2. Bundesliga

Analyse Philipp Sander: Kapitän und Gegenpressing-Maschine

Kieler Eigengewächs und heute Kapitän - die Rede ist von Philipp Sander. Der Spielführer der Störche spielt eine sehr interessante Roller im Kieler Team. Wir beleuchten die Qualitäten des 25-Jährigen.
Pinterest LinkedIn Tumblr

Spieleranalyse: Philipp Sander

Auch wenn Holstein Kiel eine unglückliche Woche hinter sich hat, kann man auf einen gelungenen Saisonstart zurückblicken. Der Umbruch mit vielen Personalwechseln ist gut gelungen. Einer der Faktoren hierfür ist sicherlich der KSV-Kapitän Philipp Sander, der in einigen Bereichen zu den Top-Mittelfeldspielern der 2. Bundesliga gehört.

Philipp Sander: Benchmark der 2. Bundesliga?

In einem Bereich ist der 25-Jährige sogar die Benchmark der Liga – kein anderer Spieler erobert so viele zweite Bälle im Gegenpressing wie Sander. Aber nicht nur nach Ballverlust, auch ansonsten agiert der Kieler Spielführer sehr aktiv im Zweikampf und sucht die direkten Duelle mit dem Gegenspieler. 8 Defensivduelle führt Sander pro 90 Minuten und gewinnt außerordentlich starke 69% dieser und damit die meisten aller Kieler Akteure. Da die Kieler gerne den Gegner hoch anlaufen, fliegen zwangsläufig auch des Öfteren lange Bälle in Richtung Defensive der Störche. Auch hier kann Sander eine wichtige Rolle einnehmen, da er mit 59% klar die Mehrheit seiner Luftduelle für sich entscheidet.
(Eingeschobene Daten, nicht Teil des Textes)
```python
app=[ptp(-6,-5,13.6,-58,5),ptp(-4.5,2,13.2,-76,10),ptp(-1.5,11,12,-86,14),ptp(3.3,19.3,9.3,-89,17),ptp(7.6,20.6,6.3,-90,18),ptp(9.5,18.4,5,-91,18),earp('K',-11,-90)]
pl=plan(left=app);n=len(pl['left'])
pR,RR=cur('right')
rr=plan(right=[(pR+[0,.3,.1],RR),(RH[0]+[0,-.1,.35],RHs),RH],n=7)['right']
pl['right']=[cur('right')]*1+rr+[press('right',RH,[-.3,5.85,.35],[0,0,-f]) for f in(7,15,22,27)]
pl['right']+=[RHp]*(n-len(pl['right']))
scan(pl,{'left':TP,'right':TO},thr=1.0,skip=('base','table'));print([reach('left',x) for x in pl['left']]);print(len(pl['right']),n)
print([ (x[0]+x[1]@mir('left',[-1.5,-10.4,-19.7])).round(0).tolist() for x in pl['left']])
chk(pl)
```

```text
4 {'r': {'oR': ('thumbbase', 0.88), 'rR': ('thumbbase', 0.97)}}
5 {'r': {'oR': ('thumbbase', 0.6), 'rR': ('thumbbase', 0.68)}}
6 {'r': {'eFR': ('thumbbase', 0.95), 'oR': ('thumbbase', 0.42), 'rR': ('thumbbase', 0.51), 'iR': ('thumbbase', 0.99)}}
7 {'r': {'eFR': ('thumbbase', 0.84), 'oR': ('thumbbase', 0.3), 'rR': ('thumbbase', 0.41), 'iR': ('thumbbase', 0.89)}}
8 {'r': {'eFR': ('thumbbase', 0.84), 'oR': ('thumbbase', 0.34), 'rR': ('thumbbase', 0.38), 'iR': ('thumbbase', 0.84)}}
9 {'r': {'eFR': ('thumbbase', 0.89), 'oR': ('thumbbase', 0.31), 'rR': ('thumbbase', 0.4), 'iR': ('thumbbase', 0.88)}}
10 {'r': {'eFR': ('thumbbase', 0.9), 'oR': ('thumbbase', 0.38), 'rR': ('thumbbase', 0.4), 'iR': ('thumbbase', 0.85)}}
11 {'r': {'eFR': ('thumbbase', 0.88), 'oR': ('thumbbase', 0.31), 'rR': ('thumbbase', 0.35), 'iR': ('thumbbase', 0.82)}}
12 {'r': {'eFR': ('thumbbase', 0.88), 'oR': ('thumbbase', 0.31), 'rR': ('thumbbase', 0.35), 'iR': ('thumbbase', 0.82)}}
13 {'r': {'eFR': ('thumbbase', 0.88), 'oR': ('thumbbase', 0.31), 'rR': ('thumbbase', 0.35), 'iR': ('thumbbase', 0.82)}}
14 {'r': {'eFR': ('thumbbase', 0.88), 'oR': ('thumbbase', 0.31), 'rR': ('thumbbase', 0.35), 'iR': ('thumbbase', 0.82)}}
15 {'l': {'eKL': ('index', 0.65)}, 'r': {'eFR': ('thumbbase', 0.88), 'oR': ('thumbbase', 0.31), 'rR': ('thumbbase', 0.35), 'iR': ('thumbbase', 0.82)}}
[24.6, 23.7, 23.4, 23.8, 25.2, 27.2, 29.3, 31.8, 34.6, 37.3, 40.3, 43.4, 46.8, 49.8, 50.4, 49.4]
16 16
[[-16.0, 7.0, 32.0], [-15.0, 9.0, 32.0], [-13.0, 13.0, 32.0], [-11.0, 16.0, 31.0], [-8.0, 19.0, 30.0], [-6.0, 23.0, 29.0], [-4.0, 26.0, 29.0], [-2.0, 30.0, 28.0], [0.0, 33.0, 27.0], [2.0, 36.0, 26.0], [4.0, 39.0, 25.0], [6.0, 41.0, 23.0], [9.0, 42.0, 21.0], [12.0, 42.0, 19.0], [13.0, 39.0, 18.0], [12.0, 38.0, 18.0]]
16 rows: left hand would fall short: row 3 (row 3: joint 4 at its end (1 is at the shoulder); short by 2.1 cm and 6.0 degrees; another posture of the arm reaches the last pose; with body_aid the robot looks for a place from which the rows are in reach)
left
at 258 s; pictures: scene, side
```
Sanders Qualitäten mit Ball

Aber auch im Spiel mit Ball bringt Sander regelmäßig seine Qualitäten mit ein. Nach den beiden Innenverteidigern Kleine-Bekel und Komenda ist der ehemalige Verl-Akteur der Kieler Feldspieler mit den meisten gespielten Pässen. Starke 85% seiner 43 Pässe pro 90 Minuten bringt er an den eigenen Mitspieler. Dabei meidet er aber (zu) häufig das Risiko, weshalb es nur wenige andere Zweitligaspieler aus dem Mittelfeld gibt, die mehr Rückpässe als Sander verzeichnen. Prinzipiell sucht Sander aber immer die spielerische Lösung und vermeidet in der Regel den langen Ball. Auch wenn er noch mehr linienbrechende Pässe spielen könnte, liefert er einen wichtigen Anteil zum Kieler Übergangsspiel zwischen Defensive und Offensive. Immer wieder sucht er mit Ball am Fuß die Offensive und überbrückt dementsprechend viele Meter mit seiner guten Ballführung.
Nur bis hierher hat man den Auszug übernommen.